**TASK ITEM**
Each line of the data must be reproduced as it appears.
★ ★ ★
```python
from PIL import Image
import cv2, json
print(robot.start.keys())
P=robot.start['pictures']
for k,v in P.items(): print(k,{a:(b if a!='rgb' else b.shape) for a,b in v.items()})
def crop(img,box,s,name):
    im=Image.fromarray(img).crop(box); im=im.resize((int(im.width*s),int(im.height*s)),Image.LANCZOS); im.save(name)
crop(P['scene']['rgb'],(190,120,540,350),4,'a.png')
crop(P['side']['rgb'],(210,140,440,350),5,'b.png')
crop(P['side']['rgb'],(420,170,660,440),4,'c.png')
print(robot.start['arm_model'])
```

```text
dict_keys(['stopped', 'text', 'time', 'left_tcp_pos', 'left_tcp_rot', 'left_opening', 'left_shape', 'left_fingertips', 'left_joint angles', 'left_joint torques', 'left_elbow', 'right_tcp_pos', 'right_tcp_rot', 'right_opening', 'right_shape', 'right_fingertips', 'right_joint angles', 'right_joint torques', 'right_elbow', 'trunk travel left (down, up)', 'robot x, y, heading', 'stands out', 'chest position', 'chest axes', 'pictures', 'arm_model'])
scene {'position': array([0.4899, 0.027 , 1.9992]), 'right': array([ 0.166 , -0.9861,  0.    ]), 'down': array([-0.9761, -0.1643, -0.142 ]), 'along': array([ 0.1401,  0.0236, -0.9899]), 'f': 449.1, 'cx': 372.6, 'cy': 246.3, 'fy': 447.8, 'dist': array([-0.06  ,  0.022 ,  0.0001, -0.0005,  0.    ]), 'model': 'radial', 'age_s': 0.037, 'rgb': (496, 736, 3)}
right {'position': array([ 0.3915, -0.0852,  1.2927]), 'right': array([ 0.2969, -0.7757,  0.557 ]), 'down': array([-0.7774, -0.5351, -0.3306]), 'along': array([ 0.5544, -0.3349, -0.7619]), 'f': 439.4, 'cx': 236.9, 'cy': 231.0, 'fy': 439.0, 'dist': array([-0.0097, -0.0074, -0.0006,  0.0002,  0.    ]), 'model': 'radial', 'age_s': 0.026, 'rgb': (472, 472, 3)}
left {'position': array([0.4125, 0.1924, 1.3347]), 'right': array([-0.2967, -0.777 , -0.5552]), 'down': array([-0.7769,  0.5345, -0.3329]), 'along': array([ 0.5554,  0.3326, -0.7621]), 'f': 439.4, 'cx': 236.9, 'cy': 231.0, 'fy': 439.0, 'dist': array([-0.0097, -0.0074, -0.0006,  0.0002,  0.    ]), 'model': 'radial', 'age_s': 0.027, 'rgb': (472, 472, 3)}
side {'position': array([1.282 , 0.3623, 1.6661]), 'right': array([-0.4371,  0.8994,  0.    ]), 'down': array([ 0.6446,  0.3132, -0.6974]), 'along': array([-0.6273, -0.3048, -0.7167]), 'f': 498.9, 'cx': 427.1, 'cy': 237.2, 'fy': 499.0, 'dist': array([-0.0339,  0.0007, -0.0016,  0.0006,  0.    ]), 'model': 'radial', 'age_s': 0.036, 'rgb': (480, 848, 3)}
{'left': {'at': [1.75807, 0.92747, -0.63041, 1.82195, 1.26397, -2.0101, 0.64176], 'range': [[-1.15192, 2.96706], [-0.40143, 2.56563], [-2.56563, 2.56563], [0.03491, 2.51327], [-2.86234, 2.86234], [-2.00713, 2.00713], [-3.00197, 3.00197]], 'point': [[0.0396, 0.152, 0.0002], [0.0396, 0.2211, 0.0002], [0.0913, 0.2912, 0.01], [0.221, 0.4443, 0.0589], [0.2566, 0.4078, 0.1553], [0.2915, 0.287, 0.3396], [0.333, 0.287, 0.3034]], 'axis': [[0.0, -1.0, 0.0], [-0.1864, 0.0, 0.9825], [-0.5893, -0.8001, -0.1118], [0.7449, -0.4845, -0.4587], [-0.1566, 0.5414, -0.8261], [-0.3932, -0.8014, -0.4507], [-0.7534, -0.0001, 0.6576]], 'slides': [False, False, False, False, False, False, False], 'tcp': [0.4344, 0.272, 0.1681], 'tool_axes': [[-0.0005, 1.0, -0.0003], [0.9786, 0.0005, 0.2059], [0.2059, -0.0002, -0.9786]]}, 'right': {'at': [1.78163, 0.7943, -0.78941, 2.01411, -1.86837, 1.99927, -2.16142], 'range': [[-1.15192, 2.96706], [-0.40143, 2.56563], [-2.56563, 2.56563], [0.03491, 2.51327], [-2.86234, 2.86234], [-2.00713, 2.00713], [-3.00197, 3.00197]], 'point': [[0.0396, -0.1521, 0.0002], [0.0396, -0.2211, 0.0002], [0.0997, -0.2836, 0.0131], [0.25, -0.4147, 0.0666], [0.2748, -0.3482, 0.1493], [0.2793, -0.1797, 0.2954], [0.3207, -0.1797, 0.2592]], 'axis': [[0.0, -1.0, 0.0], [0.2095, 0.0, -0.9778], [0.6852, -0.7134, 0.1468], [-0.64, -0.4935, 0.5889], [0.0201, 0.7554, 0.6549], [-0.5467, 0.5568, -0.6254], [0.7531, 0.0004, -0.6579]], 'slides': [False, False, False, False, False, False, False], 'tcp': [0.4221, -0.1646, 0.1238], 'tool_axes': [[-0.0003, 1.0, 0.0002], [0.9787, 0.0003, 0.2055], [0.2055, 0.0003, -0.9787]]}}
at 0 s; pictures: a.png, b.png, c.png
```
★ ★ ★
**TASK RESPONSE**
```python
from PIL import Image
import cv2, json
print(robot.start.keys())
P=robot.start['pictures']
for k,v in P.items(): print(k,{a:(b if a!='rgb' else b.shape) for a,b in v.items()})
def crop(img,box,s,name):
    im=Image.fromarray(img).crop(box); im=im.resize((int(im.width*s),int(im.height*s)),Image.LANCZOS); im.save(name)
crop(P['scene']['rgb'],(190,120,540,350),4,'a.png')
crop(P['side']['rgb'],(210,140,440,350),5,'b.png')
crop(P['side']['rgb'],(420,170,660,440),4,'c.png')
print(robot.start['arm_model'])
```

```text
dict_keys(['stopped', 'text', 'time', 'left_tcp_pos', 'left_tcp_rot', 'left_opening', 'left_shape', 'left_fingertips', 'left_joint angles', 'left_joint torques', 'left_elbow', 'right_tcp_pos', 'right_tcp_rot', 'right_opening', 'right_shape', 'right_fingertips', 'right_joint angles', 'right_joint torques', 'right_elbow', 'trunk travel left (down, up)', 'robot x, y, heading', 'stands out', 'chest position', 'chest axes', 'pictures', 'arm_model'])
scene {'position': array([0.4899, 0.027 , 1.9992]), 'right': array([ 0.166 , -0.9861,  0.    ]), 'down': array([-0.9761, -0.1643, -0.142 ]), 'along': array([ 0.1401,  0.0236, -0.9899]), 'f': 449.1, 'cx': 372.6, 'cy': 246.3, 'fy': 447.8, 'dist': array([-0.06  ,  0.022 ,  0.0001, -0.0005,  0.    ]), 'model': 'radial', 'age_s': 0.037, 'rgb': (496, 736, 3)}
right {'position': array([ 0.3915, -0.0852,  1.2927]), 'right': array([ 0.2969, -0.7757,  0.557 ]), 'down': array([-0.7774, -0.5351, -0.3306]), 'along': array([ 0.5544, -0.3349, -0.7619]), 'f': 439.4, 'cx': 236.9, 'cy': 231.0, 'fy': 439.0, 'dist': array([-0.0097, -0.0074, -0.0006,  0.0002,  0.    ]), 'model': 'radial', 'age_s': 0.026, 'rgb': (472, 472, 3)}
left {'position': array([0.4125, 0.1924, 1.3347]), 'right': array([-0.2967, -0.777 , -0.5552]), 'down': array([-0.7769,  0.5345, -0.3329]), 'along': array([ 0.5554,  0.3326, -0.7621]), 'f': 439.4, 'cx': 236.9, 'cy': 231.0, 'fy': 439.0, 'dist': array([-0.0097, -0.0074, -0.0006,  0.0002,  0.    ]), 'model': 'radial', 'age_s': 0.027, 'rgb': (472, 472, 3)}
side {'position': array([1.282 , 0.3623, 1.6661]), 'right': array([-0.4371,  0.8994,  0.    ]), 'down': array([ 0.6446,  0.3132, -0.6974]), 'along': array([-0.6273, -0.3048, -0.7167]), 'f': 498.9, 'cx': 427.1, 'cy': 237.2, 'fy': 499.0, 'dist': array([-0.0339,  0.0007, -0.0016,  0.0006,  0.    ]), 'model': 'radial', 'age_s': 0.036, 'rgb': (480, 848, 3)}
{'left': {'at': [1.75807, 0.92747, -0.63041, 1.82195, 1.26397, -2.0101, 0.64176], 'range': [[-1.15192, 2.96706], [-0.40143, 2.56563], [-2.56563, 2.56563], [0.03491, 2.51327], [-2.86234, 2.86234], [-2.00713, 2.00713], [-3.00197, 3.00197]], 'point': [[0.0396, 0.152, 0.0002], [0.0396, 0.2211, 0.0002], [0.0913, 0.2912, 0.01], [0.221, 0.4443, 0.0589], [0.2566, 0.4078, 0.1553], [0.2915, 0.287, 0.3396], [0.333, 0.287, 0.3034]], 'axis': [[0.0, -1.0, 0.0], [-0.1864, 0.0, 0.9825], [-0.5893, -0.8001, -0.1118], [0.7449, -0.4845, -0.4587], [-0.1566, 0.5414, -0.8261], [-0.3932, -0.8014, -0.4507], [-0.7534, -0.0001, 0.6576]], 'slides': [False, False, False, False, False, False, False], 'tcp': [0.4344, 0.272, 0.1681], 'tool_axes': [[-0.0005, 1.0, -0.0003], [0.9786, 0.0005, 0.2059], [0.2059, -0.0002, -0.9786]]}, 'right': {'at': [1.78163, 0.7943, -0.78941, 2.01411, -1.86837, 1.99927, -2.16142], 'range': [[-1.15192, 2.96706], [-0.40143, 2.56563], [-2.56563, 2.56563], [0.03491, 2.51327], [-2.86234, 2.86234], [-2.00713, 2.00713], [-3.00197, 3.00197]], 'point': [[0.0396, -0.1521, 0.0002], [0.0396, -0.2211, 0.0002], [0.0997, -0.2836, 0.0131], [0.25, -0.4147, 0.0666], [0.2748, -0.3482, 0.1493], [0.2793, -0.1797, 0.2954], [0.3207, -0.1797, 0.2592]], 'axis': [[0.0, -1.0, 0.0], [0.2095, 0.0, -0.9778], [0.6852, -0.7134, 0.1468], [-0.64, -0.4935, 0.5889], [0.0201, 0.7554, 0.6549], [-0.5467, 0.5568, -0.6254], [0.7531, 0.0004, -0.6579]], 'slides': [False, False, False, False, False, False, False], 'tcp': [0.4221, -0.1646, 0.1238], 'tool_axes': [[-0.0003, 1.0, 0.0002], [0.9787, 0.0003, 0.2055], [0.2055, 0.0003, -0.9787]]}}
at 0 s; pictures: a.png, b.png, c.png
```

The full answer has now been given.